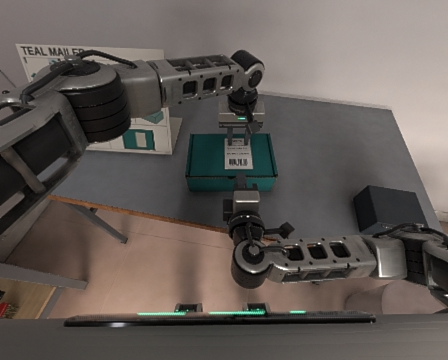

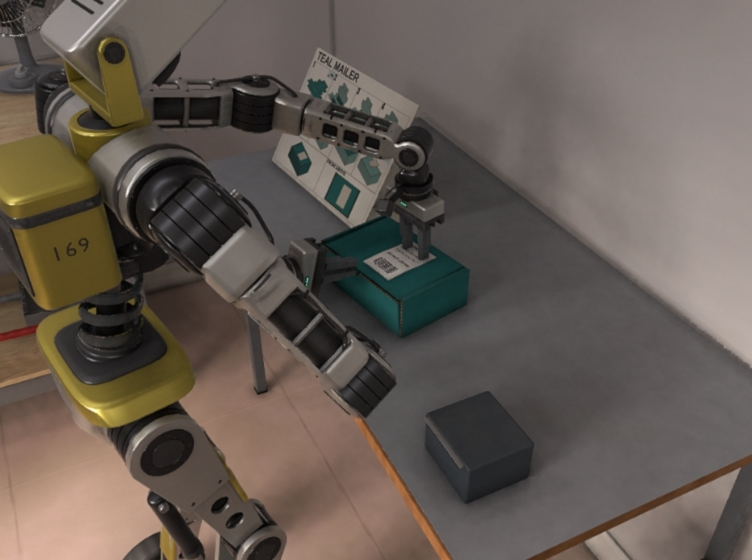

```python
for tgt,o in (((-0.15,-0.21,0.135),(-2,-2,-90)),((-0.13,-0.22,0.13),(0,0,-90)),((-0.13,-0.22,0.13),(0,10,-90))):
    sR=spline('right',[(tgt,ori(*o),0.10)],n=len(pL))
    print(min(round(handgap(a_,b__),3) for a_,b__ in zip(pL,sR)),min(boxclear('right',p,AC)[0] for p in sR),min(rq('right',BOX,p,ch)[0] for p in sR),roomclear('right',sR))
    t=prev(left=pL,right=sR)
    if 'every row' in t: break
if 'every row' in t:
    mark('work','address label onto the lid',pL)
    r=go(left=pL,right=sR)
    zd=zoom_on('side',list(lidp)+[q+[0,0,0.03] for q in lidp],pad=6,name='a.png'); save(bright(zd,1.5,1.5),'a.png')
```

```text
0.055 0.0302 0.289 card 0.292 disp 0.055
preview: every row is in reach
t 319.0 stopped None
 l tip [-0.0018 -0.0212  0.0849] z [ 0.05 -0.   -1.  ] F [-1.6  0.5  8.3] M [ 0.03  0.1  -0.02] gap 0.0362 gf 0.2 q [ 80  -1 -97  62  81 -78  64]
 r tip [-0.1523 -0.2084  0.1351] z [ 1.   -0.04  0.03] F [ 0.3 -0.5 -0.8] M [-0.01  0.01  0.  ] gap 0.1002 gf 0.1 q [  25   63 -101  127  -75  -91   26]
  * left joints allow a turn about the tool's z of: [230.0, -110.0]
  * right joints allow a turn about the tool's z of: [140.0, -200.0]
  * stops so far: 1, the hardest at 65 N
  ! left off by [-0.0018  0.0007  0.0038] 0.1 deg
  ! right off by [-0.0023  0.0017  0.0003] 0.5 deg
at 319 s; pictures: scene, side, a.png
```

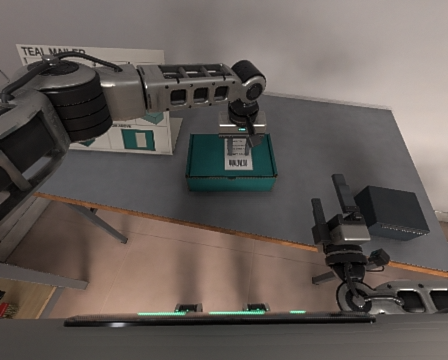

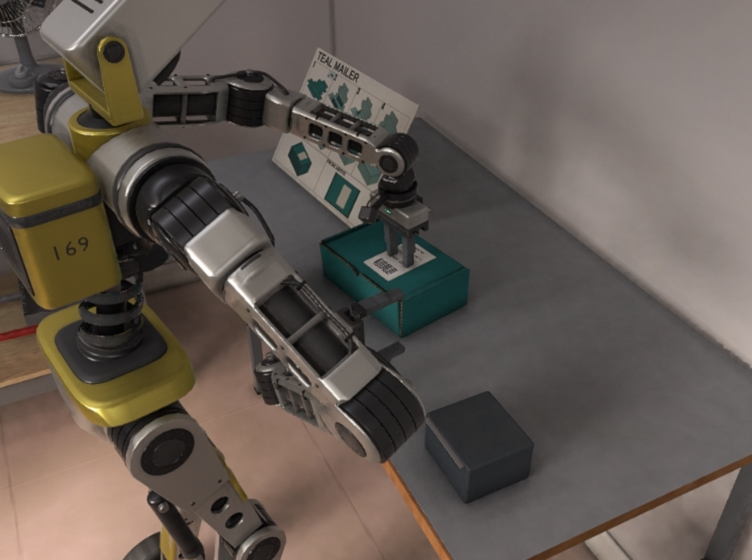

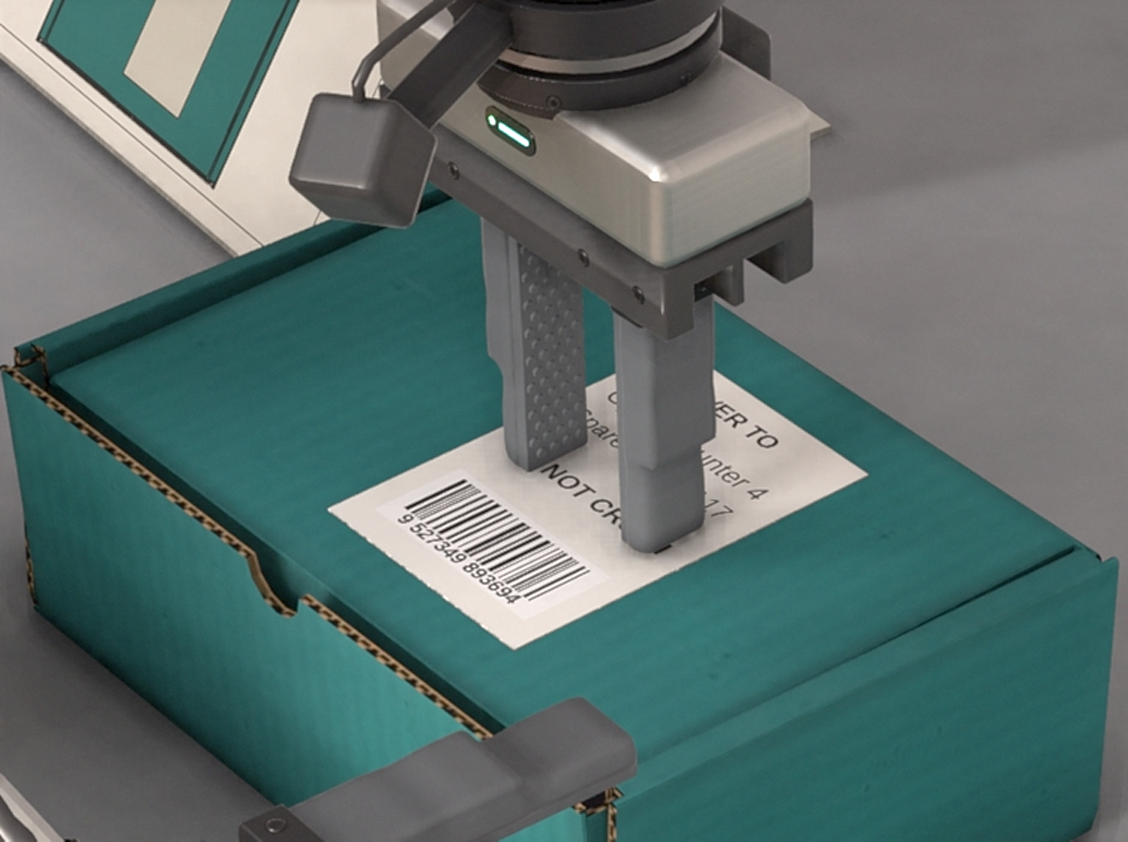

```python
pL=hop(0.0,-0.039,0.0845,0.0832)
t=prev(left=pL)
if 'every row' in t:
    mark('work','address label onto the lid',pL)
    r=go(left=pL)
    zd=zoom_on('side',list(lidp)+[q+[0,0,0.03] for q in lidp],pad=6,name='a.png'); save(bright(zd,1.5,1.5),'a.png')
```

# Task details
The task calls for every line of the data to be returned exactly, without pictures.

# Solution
```python
for tgt,o in (((-0.15,-0.21,0.135),(-2,-2,-90)),((-0.13,-0.22,0.13),(0,0,-90)),((-0.13,-0.22,0.13),(0,10,-90))):
    sR=spline('right',[(tgt,ori(*o),0.10)],n=len(pL))
    print(min(round(handgap(a_,b__),3) for a_,b__ in zip(pL,sR)),min(boxclear('right',p,AC)[0] for p in sR),min(rq('right',BOX,p,ch)[0] for p in sR),roomclear('right',sR))
    t=prev(left=pL,right=sR)
    if 'every row' in t: break
if 'every row' in t:
    mark('work','address label onto the lid',pL)
    r=go(left=pL,right=sR)
    zd=zoom_on('side',list(lidp)+[q+[0,0,0.03] for q in lidp],pad=6,name='a.png'); save(bright(zd,1.5,1.5),'a.png')
```

```text
0.055 0.0302 0.289 card 0.292 disp 0.055
preview: every row is in reach
t 319.0 stopped None
 l tip [-0.0018 -0.0212  0.0849] z [ 0.05 -0.   -1.  ] F [-1.6  0.5  8.3] M [ 0.03  0.1  -0.02] gap 0.0362 gf 0.2 q [ 80  -1 -97  62  81 -78  64]
 r tip [-0.1523 -0.2084  0.1351] z [ 1.   -0.04  0.03] F [ 0.3 -0.5 -0.8] M [-0.01  0.01  0.  ] gap 0.1002 gf 0.1 q [  25   63 -101  127  -75  -91   26]
  * left joints allow a turn about the tool's z of: [230.0, -110.0]
  * right joints allow a turn about the tool's z of: [140.0, -200.0]
  * stops so far: 1, the hardest at 65 N
  ! left off by [-0.0018  0.0007  0.0038] 0.1 deg
  ! right off by [-0.0023  0.0017  0.0003] 0.5 deg
at 319 s; pictures: scene, side, a.png
```




```python
pL=hop(0.0,-0.039,0.0845,0.0832)
t=prev(left=pL)
if 'every row' in t:
    mark('work','address label onto the lid',pL)
    r=go(left=pL)
    zd=zoom_on('side',list(lidp)+[q+[0,0,0.03] for q in lidp],pad=6,name='a.png'); save(bright(zd,1.5,1.5),'a.png')
```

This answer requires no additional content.